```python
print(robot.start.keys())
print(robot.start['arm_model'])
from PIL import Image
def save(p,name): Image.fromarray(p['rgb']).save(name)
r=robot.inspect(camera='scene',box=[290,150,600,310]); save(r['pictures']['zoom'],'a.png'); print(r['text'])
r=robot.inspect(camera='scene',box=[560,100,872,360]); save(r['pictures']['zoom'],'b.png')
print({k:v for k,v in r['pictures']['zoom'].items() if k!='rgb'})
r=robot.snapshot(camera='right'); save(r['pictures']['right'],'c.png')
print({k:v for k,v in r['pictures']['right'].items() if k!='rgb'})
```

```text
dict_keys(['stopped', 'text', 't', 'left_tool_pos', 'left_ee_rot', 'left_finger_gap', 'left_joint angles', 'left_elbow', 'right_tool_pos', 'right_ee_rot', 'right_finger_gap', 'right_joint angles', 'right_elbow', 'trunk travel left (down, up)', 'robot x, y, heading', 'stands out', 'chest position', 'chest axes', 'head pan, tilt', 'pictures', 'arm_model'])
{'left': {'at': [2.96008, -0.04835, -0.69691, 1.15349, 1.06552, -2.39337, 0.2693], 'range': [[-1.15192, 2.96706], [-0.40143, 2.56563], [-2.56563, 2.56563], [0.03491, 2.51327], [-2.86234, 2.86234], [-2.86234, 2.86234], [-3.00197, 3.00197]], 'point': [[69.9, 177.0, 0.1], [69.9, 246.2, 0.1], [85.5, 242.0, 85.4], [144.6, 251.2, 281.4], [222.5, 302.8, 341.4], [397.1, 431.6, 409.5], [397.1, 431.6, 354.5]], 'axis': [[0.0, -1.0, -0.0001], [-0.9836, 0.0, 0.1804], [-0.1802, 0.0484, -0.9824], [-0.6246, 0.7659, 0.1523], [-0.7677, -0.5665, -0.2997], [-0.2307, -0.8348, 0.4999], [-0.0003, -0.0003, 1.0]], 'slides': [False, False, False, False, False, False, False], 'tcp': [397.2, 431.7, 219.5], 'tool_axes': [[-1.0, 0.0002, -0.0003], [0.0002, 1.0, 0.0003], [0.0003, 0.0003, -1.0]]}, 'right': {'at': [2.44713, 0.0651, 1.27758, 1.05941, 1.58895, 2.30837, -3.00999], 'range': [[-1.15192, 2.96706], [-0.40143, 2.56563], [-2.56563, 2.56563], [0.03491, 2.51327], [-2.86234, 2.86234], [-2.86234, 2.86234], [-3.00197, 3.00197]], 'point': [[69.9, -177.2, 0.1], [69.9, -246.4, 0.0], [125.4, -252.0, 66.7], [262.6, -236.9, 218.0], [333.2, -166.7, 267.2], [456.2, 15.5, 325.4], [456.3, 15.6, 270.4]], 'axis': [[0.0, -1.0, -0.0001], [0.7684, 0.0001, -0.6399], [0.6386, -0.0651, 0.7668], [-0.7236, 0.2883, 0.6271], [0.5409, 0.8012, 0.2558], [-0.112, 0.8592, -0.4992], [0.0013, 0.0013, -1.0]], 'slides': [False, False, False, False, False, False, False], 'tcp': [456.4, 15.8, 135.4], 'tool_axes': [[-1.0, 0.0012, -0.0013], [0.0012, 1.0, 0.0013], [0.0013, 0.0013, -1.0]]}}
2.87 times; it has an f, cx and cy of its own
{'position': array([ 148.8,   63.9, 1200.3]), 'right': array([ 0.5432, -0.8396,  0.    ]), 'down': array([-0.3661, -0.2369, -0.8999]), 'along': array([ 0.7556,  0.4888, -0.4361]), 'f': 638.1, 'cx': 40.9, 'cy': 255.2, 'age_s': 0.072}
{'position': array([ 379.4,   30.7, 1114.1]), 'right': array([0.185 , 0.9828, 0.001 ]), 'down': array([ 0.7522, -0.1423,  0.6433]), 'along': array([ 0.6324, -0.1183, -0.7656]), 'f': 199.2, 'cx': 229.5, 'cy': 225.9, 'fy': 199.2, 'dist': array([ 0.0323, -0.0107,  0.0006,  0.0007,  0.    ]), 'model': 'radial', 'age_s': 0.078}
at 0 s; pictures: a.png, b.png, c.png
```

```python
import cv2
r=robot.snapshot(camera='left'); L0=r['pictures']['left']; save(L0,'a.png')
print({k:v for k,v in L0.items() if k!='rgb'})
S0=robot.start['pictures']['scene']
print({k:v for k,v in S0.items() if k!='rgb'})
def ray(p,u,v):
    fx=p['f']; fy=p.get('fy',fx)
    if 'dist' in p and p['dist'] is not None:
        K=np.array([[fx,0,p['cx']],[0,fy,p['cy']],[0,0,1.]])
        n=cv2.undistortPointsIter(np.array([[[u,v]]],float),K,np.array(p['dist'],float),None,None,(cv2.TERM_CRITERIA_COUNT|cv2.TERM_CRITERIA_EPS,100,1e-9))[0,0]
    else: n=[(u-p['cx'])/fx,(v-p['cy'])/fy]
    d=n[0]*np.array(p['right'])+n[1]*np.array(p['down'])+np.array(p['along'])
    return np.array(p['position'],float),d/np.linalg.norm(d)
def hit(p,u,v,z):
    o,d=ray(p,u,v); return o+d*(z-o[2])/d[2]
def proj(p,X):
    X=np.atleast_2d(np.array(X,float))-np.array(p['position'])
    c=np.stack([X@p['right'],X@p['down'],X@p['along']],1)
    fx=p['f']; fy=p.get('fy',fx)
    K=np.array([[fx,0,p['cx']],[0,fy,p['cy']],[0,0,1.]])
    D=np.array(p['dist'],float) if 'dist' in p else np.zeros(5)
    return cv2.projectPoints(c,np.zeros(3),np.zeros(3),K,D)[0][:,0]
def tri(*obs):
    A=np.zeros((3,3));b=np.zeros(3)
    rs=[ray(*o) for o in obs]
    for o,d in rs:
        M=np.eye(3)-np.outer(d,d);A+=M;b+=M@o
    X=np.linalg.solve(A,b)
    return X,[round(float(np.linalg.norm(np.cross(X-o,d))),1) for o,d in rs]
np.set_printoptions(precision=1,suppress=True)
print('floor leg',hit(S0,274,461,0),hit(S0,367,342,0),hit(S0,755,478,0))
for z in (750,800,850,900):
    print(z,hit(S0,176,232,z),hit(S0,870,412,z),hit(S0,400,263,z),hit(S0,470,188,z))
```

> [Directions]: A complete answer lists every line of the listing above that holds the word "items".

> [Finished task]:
print({k:v for k,v in r['pictures']['zoom'].items() if k!='rgb'})
print({k:v for k,v in r['pictures']['right'].items() if k!='rgb'})
print({k:v for k,v in L0.items() if k!='rgb'})
print({k:v for k,v in S0.items() if k!='rgb'})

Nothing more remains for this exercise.